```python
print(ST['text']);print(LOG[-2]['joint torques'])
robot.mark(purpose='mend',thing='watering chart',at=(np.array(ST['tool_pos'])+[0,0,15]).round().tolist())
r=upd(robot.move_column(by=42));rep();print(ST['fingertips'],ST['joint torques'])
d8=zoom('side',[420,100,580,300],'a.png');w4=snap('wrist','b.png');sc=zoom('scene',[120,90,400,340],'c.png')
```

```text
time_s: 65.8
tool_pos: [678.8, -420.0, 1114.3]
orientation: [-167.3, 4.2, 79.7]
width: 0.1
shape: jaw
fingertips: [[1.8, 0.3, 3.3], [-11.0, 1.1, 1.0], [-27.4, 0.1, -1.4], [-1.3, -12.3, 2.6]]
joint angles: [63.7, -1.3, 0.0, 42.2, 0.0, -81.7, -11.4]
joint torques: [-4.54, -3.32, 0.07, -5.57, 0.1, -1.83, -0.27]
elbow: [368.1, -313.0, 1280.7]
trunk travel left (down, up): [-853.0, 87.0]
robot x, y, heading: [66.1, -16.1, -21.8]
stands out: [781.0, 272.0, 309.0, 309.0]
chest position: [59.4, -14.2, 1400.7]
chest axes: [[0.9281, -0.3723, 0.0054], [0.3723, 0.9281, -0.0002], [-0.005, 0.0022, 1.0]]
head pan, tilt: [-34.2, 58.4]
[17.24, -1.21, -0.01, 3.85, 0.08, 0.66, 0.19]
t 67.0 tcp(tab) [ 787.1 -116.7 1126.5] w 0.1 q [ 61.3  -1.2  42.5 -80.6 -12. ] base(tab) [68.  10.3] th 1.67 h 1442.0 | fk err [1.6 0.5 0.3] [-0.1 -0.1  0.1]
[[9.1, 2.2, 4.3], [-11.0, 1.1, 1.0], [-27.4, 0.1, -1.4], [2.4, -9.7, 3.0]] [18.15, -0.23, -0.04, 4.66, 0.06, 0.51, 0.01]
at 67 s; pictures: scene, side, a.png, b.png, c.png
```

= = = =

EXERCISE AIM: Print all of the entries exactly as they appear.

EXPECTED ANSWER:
```python
print(ST['text']);print(LOG[-2]['joint torques'])
robot.mark(purpose='mend',thing='watering chart',at=(np.array(ST['tool_pos'])+[0,0,15]).round().tolist())
r=upd(robot.move_column(by=42));rep();print(ST['fingertips'],ST['joint torques'])
d8=zoom('side',[420,100,580,300],'a.png');w4=snap('wrist','b.png');sc=zoom('scene',[120,90,400,340],'c.png')
```

```text
time_s: 65.8
tool_pos: [678.8, -420.0, 1114.3]
orientation: [-167.3, 4.2, 79.7]
width: 0.1
shape: jaw
fingertips: [[1.8, 0.3, 3.3], [-11.0, 1.1, 1.0], [-27.4, 0.1, -1.4], [-1.3, -12.3, 2.6]]
joint angles: [63.7, -1.3, 0.0, 42.2, 0.0, -81.7, -11.4]
joint torques: [-4.54, -3.32, 0.07, -5.57, 0.1, -1.83, -0.27]
elbow: [368.1, -313.0, 1280.7]
trunk travel left (down, up): [-853.0, 87.0]
robot x, y, heading: [66.1, -16.1, -21.8]
stands out: [781.0, 272.0, 309.0, 309.0]
chest position: [59.4, -14.2, 1400.7]
chest axes: [[0.9281, -0.3723, 0.0054], [0.3723, 0.9281, -0.0002], [-0.005, 0.0022, 1.0]]
head pan, tilt: [-34.2, 58.4]
[17.24, -1.21, -0.01, 3.85, 0.08, 0.66, 0.19]
t 67.0 tcp(tab) [ 787.1 -116.7 1126.5] w 0.1 q [ 61.3  -1.2  42.5 -80.6 -12. ] base(tab) [68.  10.3] th 1.67 h 1442.0 | fk err [1.6 0.5 0.3] [-0.1 -0.1  0.1]
[[9.1, 2.2, 4.3], [-11.0, 1.1, 1.0], [-27.4, 0.1, -1.4], [2.4, -9.7, 3.0]] [18.15, -0.23, -0.04, 4.66, 0.06, 0.51, 0.01]
at 67 s; pictures: scene, side, a.png, b.png, c.png
```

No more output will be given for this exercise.